The quietest voice in America

Modern political labels didn’t really apply then.

Well that serves me right for asking about truisms of American politics and hoping not to cop the whole gambit of truisms.

Sort of intergalactically missing the OP but actually answering the question.

Curtis, go and shit in your own thread.

Then why are you trying to cite them as examples?

:smiley:

I thought I recognized the thread title.

And this thread has become an example of what I stated. Note the lack of moderate voices in GD overall. The mostly sane people avoid this place like the plague. (Or at least the ratio of lurkers to posters is probably the highest in here or the Pit.)

What makes the US very hard to govern from the middle is that they are generally apathetic about politics. They may be very certain where they stand on issues and generally well-read, but they do not campaign for those issues, donate money to candidates, or pay attention to Congress or the White House unless it hits the 5 o’clock news - and that is the extent of the attention. So they are very difficult to build a coalition on since it is also very difficult to tell where they actually stand on issues. Polls are highly unreliable in that regard as well, since most of the middle does not respond.

Personal anecdote: I am the only highly politically active child among six. Two others are moderately active - making sure to vote in every election and make an occasional donation of time or money. And one is D and the other R. The other three might vote in the presidential election. And I am the only one who would gladly participate in a poll. The rest will find something else to do. And I know I am an outlier in most of my responses.

The middle is good for turning out to vote every four years, but not more than that, so midterms, local issues, and other off-term elections (spring turnouts are abysmal) are also dominated by partisans. And the gerrymandering in the US also makes it very hard for moderate representatives to be elected at both national and state levels. So even if the top guy or gal is moderate, odds are the legislature they have to work with is filled with partisans who represent their base, not their overall constituency.

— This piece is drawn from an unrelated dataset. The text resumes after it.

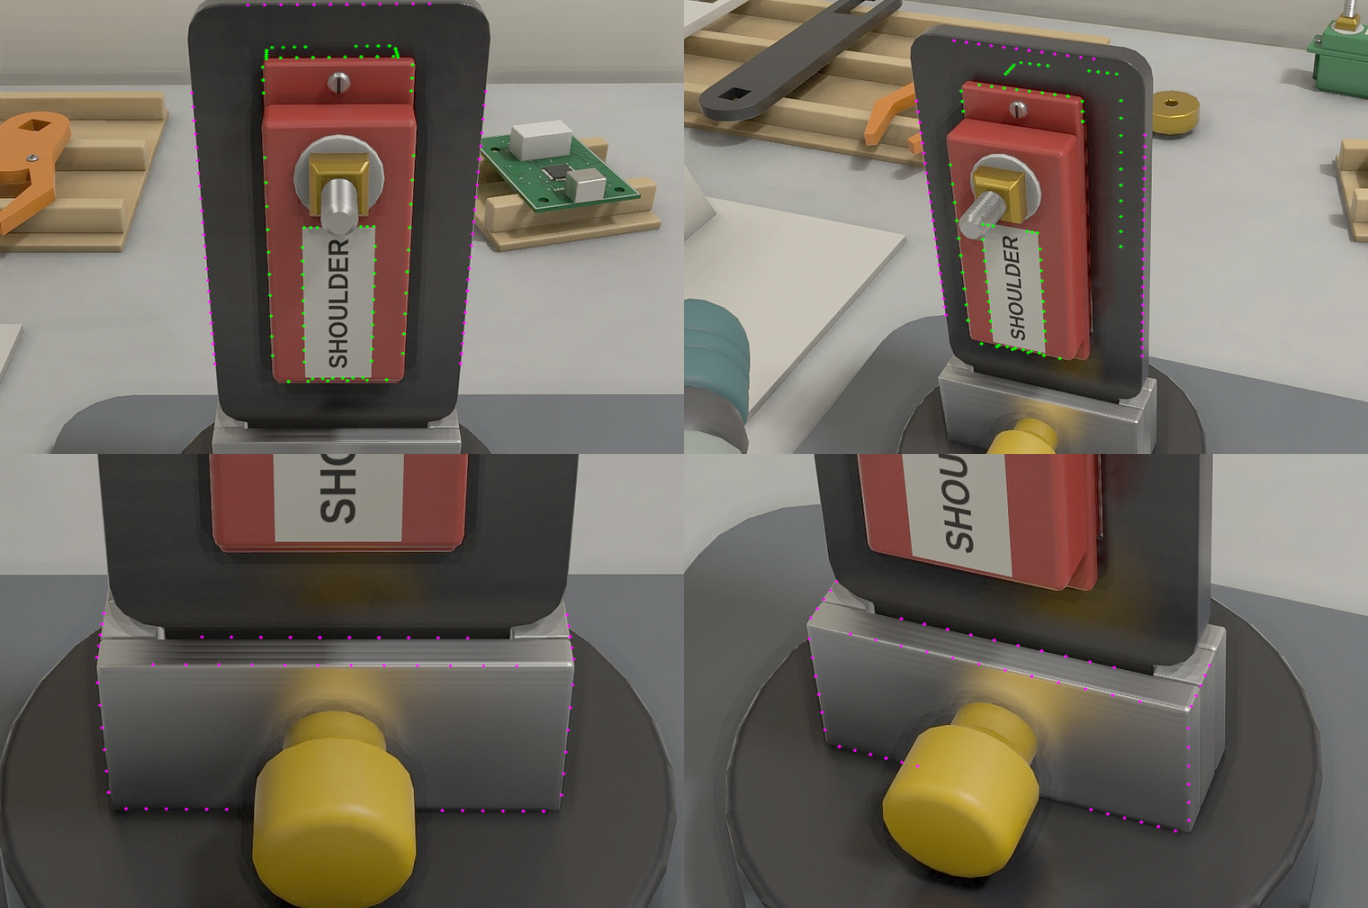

In a sense, this is true. Obama wants to govern from what the SDMB thinks of as “the middle”, but the SDMB is well to the left of the US. So Obama is trying to govern from a moderate left position.

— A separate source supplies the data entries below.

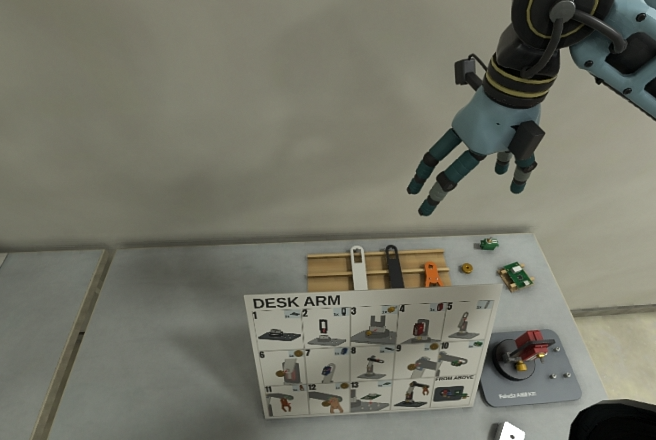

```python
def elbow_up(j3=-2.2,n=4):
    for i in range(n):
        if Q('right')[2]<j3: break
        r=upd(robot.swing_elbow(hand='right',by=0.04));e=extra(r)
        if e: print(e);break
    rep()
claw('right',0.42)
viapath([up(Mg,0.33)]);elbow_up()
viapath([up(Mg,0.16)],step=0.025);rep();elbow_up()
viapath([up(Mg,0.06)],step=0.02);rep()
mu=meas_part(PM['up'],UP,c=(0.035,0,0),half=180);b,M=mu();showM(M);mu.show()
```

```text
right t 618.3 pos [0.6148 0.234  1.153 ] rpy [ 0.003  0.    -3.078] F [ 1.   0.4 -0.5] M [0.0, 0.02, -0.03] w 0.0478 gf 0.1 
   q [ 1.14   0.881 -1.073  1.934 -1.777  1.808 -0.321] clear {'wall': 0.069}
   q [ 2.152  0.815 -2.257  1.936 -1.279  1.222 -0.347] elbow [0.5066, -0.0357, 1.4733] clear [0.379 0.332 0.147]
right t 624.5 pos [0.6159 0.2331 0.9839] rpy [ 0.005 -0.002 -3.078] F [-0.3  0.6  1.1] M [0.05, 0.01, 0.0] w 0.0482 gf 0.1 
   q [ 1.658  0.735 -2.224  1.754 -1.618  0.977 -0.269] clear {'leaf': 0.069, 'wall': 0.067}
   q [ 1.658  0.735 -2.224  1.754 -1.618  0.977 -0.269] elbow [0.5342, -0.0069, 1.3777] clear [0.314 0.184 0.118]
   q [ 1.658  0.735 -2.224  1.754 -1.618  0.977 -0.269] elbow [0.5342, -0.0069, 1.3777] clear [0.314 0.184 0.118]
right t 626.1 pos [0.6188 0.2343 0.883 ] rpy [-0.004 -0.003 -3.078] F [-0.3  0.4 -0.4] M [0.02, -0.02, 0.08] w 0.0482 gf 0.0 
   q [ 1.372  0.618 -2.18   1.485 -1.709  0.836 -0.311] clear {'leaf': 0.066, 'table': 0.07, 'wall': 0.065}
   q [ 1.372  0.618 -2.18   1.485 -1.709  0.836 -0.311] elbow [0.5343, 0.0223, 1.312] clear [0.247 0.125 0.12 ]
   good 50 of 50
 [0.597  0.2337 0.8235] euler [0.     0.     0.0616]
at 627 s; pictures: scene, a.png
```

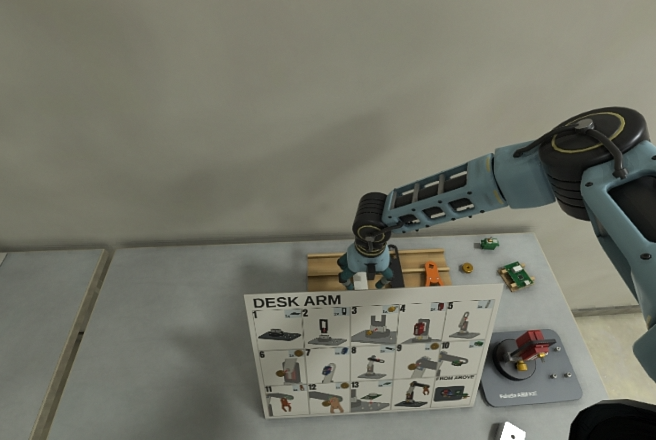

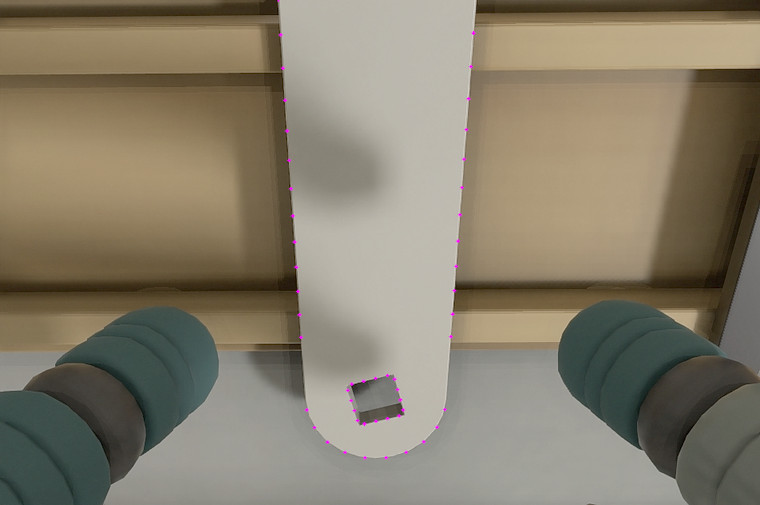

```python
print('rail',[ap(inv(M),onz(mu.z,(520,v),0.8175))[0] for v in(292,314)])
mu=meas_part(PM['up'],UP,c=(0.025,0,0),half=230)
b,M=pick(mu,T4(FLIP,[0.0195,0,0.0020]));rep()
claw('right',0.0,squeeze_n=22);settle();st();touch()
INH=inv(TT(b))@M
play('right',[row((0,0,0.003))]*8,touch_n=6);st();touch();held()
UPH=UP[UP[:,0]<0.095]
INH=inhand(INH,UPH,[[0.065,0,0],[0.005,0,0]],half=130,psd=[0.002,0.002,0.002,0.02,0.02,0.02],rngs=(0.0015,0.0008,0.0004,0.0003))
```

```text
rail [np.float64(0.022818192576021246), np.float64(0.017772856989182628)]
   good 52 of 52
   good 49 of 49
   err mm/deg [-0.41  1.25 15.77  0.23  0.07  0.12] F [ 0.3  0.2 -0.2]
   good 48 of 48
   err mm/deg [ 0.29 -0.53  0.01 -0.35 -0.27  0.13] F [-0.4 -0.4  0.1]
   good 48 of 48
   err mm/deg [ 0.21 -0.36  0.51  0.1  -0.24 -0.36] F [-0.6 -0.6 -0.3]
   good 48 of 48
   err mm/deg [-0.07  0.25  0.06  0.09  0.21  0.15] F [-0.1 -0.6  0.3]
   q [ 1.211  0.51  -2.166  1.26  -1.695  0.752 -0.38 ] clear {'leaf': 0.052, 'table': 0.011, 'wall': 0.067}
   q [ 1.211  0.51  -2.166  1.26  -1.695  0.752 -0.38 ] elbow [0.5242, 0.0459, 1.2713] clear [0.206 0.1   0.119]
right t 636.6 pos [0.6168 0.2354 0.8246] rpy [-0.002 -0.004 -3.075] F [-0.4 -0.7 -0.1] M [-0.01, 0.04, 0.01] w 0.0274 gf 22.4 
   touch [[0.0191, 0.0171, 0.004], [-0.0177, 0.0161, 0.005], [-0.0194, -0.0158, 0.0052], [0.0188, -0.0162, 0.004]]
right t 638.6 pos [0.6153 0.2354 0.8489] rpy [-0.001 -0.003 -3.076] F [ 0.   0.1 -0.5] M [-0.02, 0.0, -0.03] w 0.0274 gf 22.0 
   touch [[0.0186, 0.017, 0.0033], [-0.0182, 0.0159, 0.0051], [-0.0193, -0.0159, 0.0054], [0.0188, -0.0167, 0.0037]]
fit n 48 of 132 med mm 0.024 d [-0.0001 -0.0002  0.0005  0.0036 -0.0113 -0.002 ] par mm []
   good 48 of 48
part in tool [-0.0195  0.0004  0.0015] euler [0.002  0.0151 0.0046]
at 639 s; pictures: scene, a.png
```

He just isn’t very good at it, so he isn’t particularly successful. It is possible that he might do better now, with the Republican House to pull him back towards the center, as happened with Clinton (plus Clinton was tied up in impeachment and Operation Wag the Dog and so forth, so he didn’t have time to do anything else stupid like trying to increase the deficit and defeat welfare reform and so on). Possible, but not likely.

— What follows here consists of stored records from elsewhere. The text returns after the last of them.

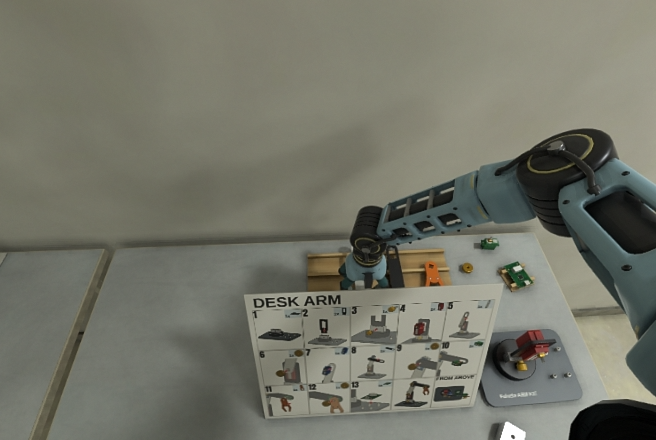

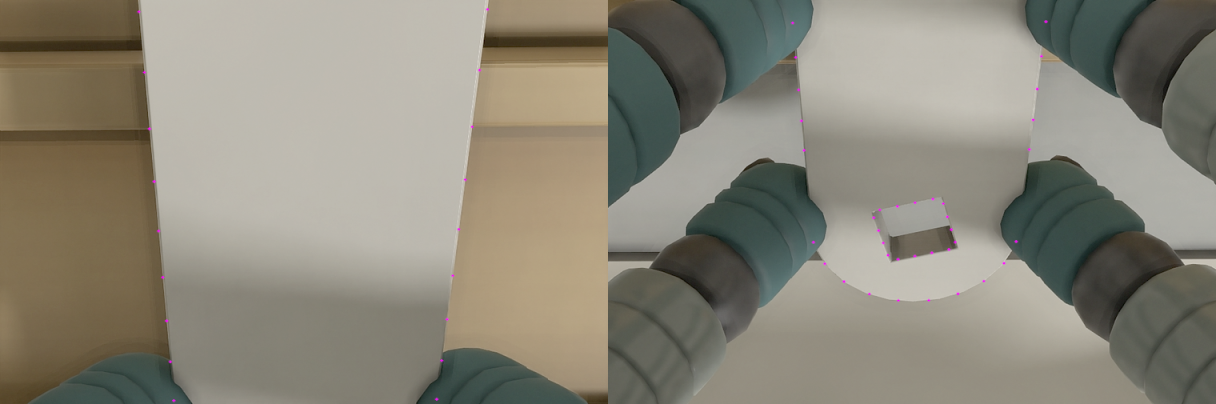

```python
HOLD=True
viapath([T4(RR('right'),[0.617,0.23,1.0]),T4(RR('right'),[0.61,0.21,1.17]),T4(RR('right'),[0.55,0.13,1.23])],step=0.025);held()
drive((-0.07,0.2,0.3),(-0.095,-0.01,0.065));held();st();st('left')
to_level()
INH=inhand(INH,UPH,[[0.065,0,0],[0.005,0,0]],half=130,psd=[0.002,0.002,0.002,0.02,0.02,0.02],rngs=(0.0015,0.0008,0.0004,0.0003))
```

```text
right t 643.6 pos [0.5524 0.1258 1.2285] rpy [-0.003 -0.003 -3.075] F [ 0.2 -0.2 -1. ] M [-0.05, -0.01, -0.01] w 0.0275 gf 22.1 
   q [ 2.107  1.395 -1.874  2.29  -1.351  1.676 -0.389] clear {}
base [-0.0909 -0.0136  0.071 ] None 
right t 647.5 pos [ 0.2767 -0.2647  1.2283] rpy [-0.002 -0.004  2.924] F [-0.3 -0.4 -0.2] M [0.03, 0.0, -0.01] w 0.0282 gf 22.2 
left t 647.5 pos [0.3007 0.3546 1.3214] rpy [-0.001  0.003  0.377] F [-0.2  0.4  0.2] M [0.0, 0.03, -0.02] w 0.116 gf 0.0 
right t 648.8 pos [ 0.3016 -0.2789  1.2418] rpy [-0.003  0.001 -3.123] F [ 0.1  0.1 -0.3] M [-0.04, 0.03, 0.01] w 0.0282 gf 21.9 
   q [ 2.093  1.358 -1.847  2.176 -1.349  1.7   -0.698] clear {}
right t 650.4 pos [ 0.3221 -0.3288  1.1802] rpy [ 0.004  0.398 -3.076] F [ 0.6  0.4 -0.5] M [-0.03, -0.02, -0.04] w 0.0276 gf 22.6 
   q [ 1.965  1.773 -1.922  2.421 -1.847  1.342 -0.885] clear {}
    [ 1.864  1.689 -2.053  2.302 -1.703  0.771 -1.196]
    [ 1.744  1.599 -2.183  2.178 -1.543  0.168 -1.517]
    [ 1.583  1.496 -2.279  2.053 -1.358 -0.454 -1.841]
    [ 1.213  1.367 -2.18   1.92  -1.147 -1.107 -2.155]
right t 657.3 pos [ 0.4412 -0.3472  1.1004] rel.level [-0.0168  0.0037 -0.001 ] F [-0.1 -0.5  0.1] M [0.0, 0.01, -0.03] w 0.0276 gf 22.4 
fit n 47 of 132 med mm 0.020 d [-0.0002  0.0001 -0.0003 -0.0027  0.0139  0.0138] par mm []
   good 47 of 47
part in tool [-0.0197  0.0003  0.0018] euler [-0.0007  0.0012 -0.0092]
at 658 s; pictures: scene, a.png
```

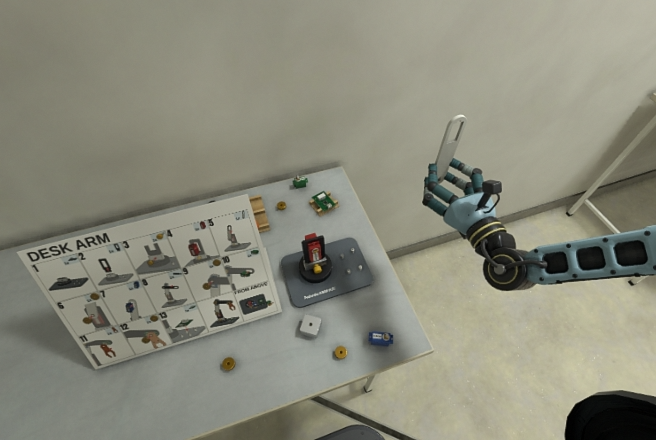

In sum, the middle does hold the power in America, but the middle isn’t where the extreme lefties think it is.

Regards,
Shodan

You live in your own world. don’t you?

The Dio Show is not a documentary, Diogenes. Things don’t change because you try to define them away.

Regards,
Shodan

You’re just hijacking the thread now.

Obama is a conservative, dude. He’s right of center. The political right in the US has become so perverted in its perception of the center that it now thinks the policies of Ronald Reagan were “socialist.”

You must have missed the word “don’t” in post #47.

Regards,
Shodan

The Liberals have held power for more years than the Conservative-PC-Conservative party has.

At the rate they’re going, though, the “natural governing party” moniker might be in danger.